Kalan, who served as Crane Bank’s Managing Director, disappeared mysteriously from Uganda.
The detailed forensic report submitted to Bank of Uganda says auditors struggled due to “Missing information some of which we understand was deliberately deleted a few months before the review. This includes email user accounts for Mr Ajay Kumar (former Deputy Managing Director Crane Bank) and Mr A. R. Kalan which were deleted in September 2016 allegedly on the directions of Ms Sheena Ruparelia.”
The auditors further said they were “not provided with computers that had been assigned to Ms Ruparelia (Sheena) while we were informed that Mr Kalan and Mr Kumar had taken their hard drives with them when they left.”
Responding to this, Kayondo notes: “Concerning “disappearance” of documents, this is criminal just like deleting of e-mails to destroy the trail of communication like it happened with Crane Bank. In fact, destroying evidence in law creates an adverse inference that such evidence was against the party destroying it.”
He also explains why the TARP model that saved key banks like Bank of America Corp and Citigroup Inc from going under is not viable in Uganda.
Excerpts: Away from Crane Bank, in general what do you have to say about the manner in which Bank of Uganda closed and sold banks, often with no minutes, official correspondence and then disappearance of docs?
I would say that it is irregular for the Central Bank to close any bank without minutes and official correspondence but it does not vitiate the decision taken.
The reasons for the closures are well known to the affected banks, the depositors, creditors and the public. The fact that most of the closed banks were operating in violation of the Financial Institutions Act, 2004 (as amended) such as being significantly undercapitalized, breaching insider lending rules, poor corporate governance, etc is not disputed.
Whereas it is best practice to take minutes of meetings and have official correspondence to act as a public record, these are mostly internal procedural matters that are mostly confidential.
The public aspects such as notification of placement of the banks under statutory management, reason for the action, notification of liquidation, etc are required by statute were substantially complied with.
Concerning “disappearance” of documents, this is criminal just like deleting of e-mails to destroy the trail of communication like it happened with Crane Bank.
In fact, destroying evidence in law creates an adverse inference that such evidence was against the party destroying it.
If you were the regulator, is there anything you would do differently especially in light of the gaps raised by the Auditor General?

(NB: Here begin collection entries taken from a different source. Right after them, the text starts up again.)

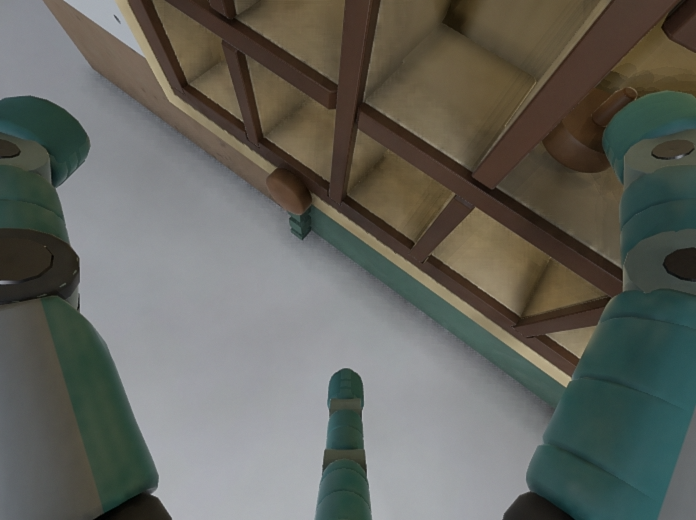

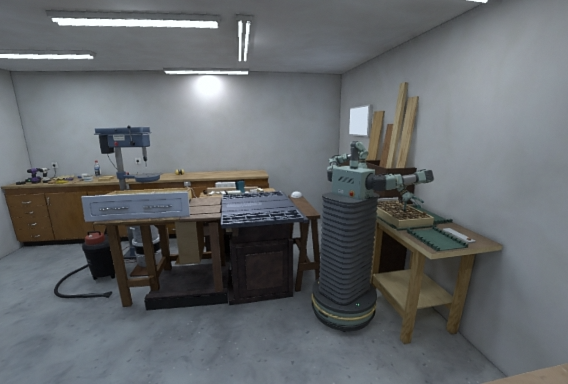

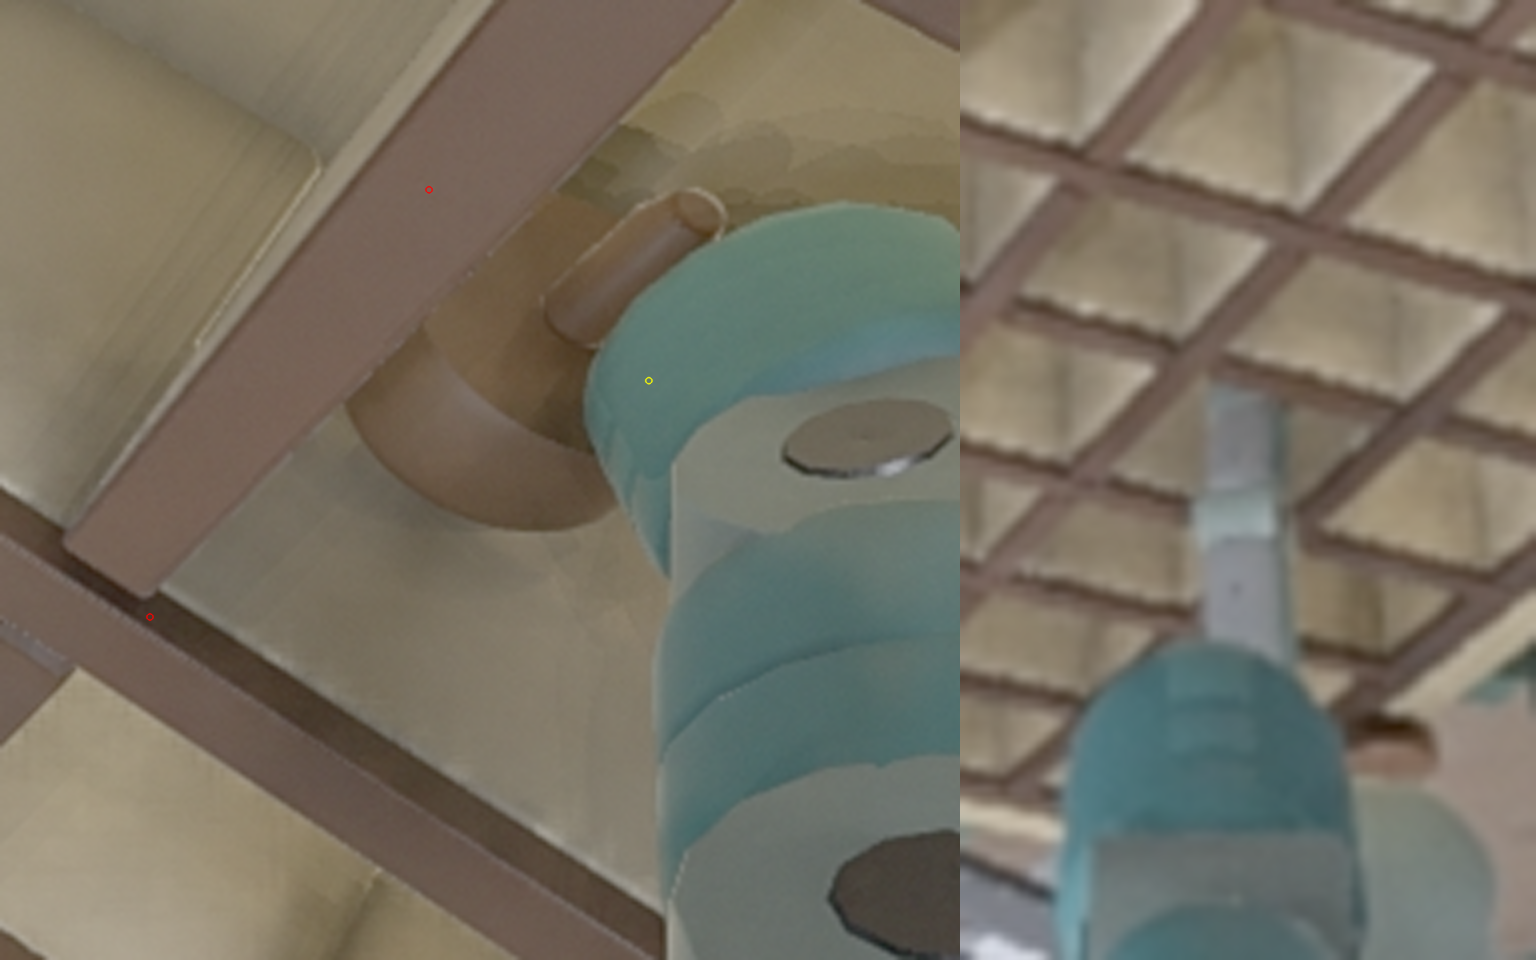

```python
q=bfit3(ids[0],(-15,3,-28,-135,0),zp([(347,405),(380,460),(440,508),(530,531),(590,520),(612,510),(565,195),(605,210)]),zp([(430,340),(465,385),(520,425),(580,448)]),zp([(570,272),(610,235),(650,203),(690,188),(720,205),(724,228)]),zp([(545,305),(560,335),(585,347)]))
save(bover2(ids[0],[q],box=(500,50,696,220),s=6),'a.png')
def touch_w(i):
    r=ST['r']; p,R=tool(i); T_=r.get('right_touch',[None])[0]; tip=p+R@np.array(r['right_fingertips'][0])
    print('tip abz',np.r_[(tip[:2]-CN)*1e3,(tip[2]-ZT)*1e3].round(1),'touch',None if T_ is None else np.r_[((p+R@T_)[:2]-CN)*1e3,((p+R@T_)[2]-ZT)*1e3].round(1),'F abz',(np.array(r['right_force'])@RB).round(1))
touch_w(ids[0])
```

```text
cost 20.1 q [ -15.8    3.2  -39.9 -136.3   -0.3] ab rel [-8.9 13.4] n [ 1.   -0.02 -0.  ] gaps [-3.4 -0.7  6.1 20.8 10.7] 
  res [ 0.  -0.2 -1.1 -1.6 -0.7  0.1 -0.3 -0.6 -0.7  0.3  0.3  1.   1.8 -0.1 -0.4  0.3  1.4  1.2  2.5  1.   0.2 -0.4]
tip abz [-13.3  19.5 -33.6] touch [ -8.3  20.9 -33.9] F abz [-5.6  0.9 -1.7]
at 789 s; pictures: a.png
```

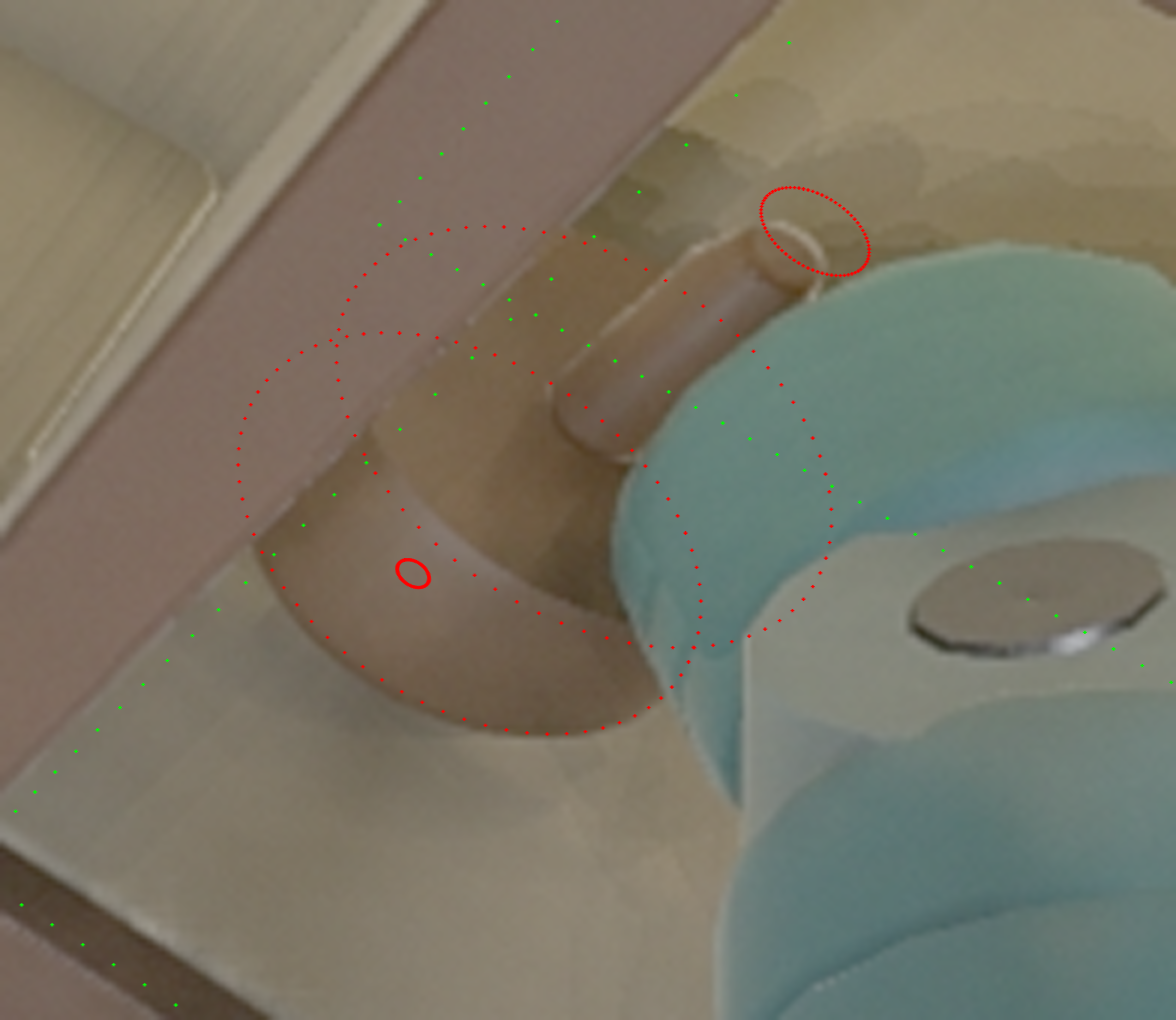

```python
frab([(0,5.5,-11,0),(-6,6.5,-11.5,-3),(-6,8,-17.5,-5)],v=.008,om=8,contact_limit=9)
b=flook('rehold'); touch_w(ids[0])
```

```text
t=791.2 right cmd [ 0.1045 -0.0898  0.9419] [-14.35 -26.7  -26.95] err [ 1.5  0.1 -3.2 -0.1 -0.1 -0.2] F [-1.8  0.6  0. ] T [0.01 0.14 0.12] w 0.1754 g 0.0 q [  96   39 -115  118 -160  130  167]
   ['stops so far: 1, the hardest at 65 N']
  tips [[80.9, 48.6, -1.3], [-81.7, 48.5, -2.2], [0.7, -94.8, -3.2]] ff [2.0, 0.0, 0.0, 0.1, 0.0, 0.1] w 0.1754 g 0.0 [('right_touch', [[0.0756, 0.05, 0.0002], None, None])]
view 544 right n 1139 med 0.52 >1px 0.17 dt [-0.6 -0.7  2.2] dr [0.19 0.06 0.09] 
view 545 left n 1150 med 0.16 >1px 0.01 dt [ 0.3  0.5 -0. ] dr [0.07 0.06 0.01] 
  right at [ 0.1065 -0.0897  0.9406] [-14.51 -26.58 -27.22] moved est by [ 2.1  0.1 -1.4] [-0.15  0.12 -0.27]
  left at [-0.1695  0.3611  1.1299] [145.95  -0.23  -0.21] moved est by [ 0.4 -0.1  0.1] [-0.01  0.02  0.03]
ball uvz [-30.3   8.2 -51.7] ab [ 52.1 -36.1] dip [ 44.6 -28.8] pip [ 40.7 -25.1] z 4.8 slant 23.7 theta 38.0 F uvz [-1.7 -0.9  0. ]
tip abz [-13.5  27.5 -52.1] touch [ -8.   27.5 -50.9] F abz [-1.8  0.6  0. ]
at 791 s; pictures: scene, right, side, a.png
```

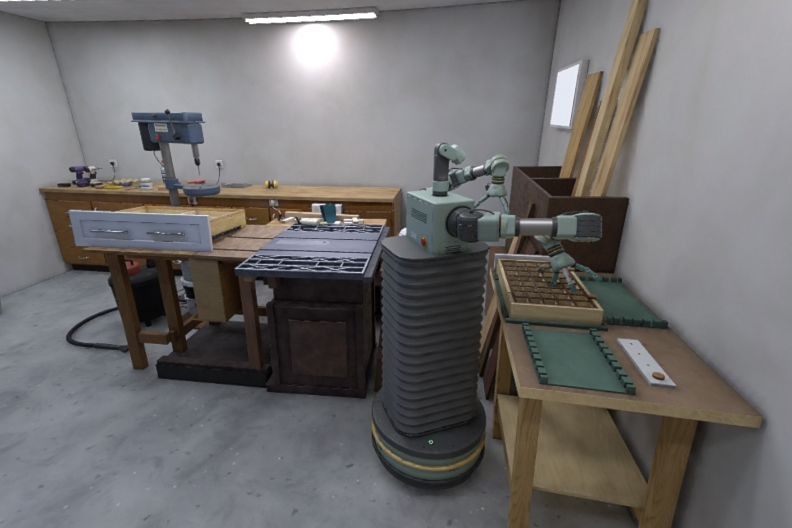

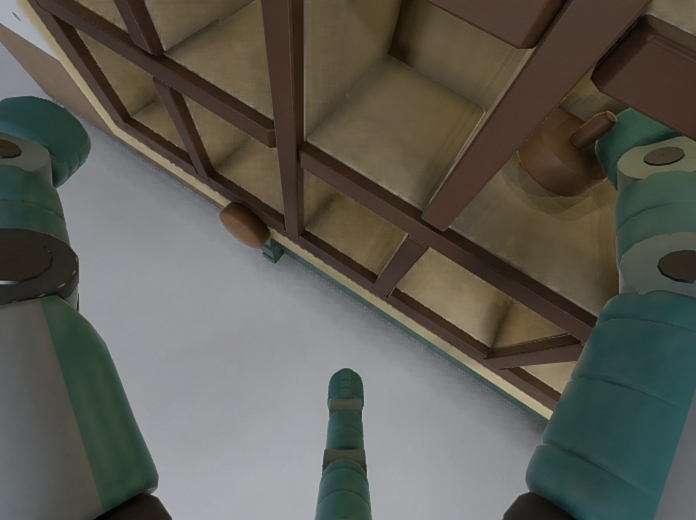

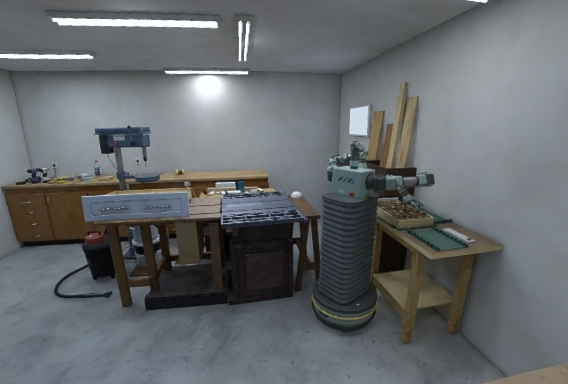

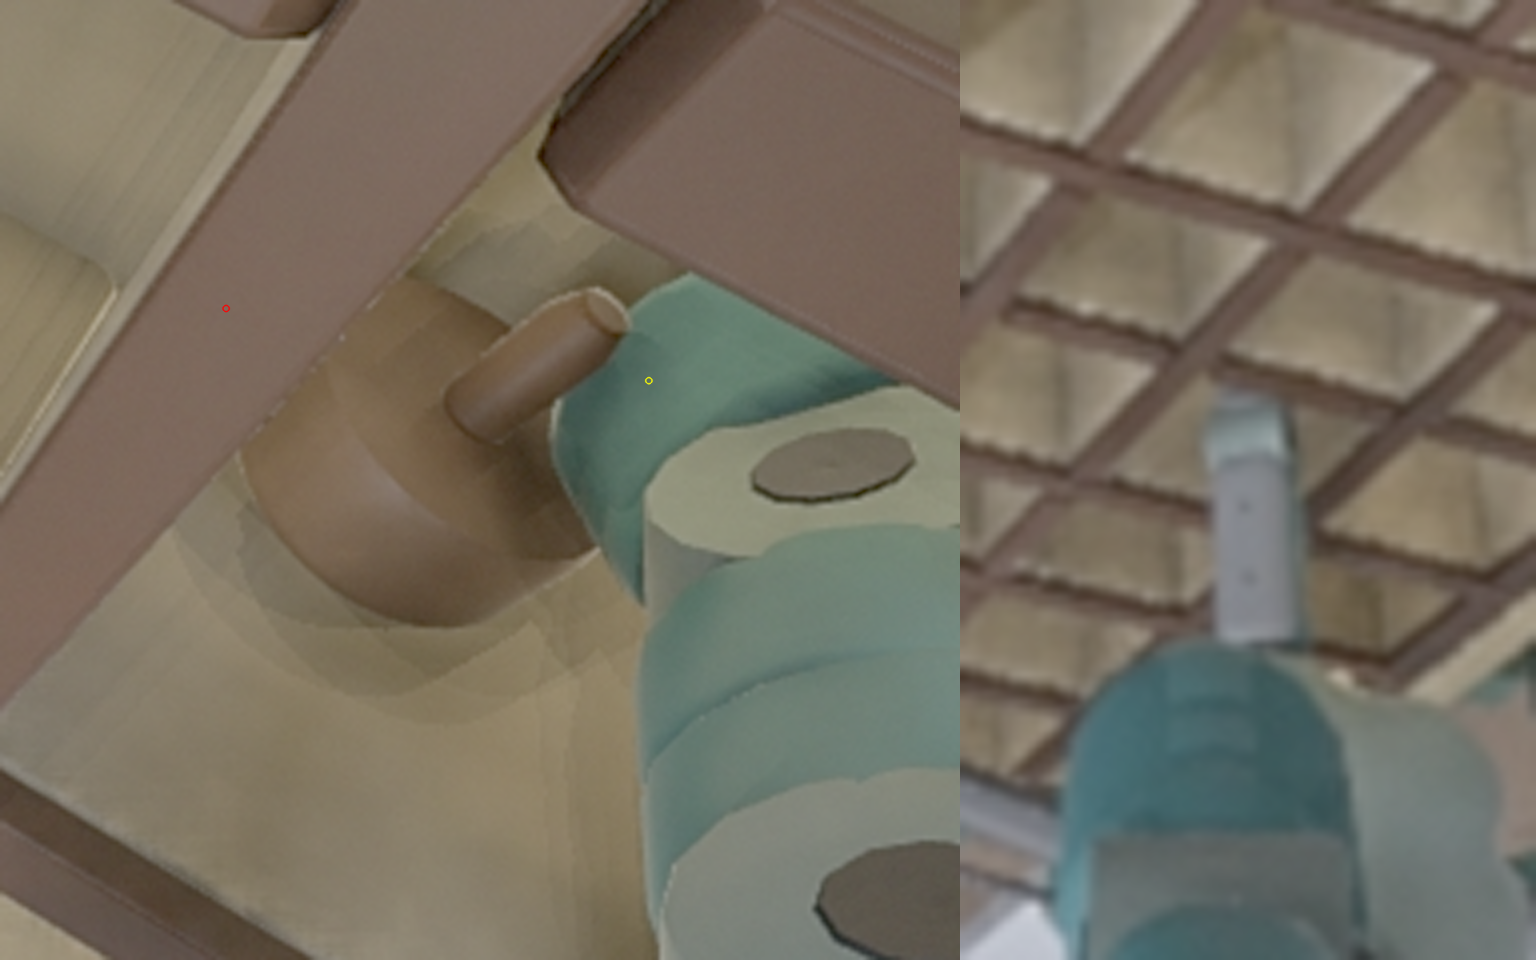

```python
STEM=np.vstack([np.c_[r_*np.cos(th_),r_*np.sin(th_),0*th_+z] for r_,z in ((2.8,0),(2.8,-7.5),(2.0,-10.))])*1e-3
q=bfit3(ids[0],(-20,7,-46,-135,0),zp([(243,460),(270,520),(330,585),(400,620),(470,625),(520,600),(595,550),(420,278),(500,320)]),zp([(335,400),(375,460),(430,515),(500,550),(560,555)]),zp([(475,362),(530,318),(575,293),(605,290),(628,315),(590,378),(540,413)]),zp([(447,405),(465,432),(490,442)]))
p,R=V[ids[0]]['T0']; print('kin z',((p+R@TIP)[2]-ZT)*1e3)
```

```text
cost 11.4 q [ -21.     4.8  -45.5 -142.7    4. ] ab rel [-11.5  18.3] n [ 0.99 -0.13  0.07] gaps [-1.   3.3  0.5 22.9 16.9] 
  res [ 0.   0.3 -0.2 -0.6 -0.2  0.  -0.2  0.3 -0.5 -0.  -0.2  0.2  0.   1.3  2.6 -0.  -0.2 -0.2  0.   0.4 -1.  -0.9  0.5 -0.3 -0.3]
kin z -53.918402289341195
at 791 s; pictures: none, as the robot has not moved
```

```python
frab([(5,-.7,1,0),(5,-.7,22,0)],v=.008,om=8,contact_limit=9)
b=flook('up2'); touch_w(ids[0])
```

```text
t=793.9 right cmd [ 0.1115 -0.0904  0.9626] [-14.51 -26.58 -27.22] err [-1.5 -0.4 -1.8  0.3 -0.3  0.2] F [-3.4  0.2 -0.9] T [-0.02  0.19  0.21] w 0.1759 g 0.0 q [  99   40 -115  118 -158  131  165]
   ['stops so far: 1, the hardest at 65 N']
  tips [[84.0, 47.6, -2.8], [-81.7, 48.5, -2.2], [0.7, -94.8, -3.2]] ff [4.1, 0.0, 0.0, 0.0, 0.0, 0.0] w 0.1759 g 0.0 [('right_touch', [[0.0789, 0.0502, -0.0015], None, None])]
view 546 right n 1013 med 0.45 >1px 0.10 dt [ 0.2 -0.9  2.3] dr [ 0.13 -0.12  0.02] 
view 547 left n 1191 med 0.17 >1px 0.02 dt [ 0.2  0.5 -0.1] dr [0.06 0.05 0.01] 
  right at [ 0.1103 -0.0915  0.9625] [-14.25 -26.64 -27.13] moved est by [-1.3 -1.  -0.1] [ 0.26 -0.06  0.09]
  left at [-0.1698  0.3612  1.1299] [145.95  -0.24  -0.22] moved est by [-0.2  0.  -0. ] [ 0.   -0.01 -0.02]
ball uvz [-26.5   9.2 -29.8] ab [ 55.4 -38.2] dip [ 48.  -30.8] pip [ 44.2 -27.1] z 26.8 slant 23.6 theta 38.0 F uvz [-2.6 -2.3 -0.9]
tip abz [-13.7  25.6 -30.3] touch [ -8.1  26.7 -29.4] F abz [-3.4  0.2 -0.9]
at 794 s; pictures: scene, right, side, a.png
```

Yes, definitely. Regulation is not static. It is a constantly evolving field in line with new market developments and realities.
The Auditor General issued specific findings on record keeping, settlement of claims, financial ledgers in respect of liquidation expenses, among other factors.
I am not privy to the internal workings of the Central Bank, and if the Auditor General identified these weaknesses, then they need to be rectified.
No system is 100 percent perfect when subjected to audit processes, hence the need for periodic auditing and reviews to improve the system.
Do you think there are systemic issues like interest rates, domestic arrears etc that should be addressed to reduce bank mortality?
I have reviewed the bank failure reports for some banks, and I am of the opinion that most of the bank failures arose to a greater extent, from internal mismanagement.
For instance, the Uganda Commercial Bank issued out a lot of unsecured loans that stripped it of recoveries and thus couldn’t be sustainable as a going concern.
Co-operative Bank was closed in May 1999 as a result of a long history of distress arising from the political instability of the 1980’s and collapse of the cooperatives.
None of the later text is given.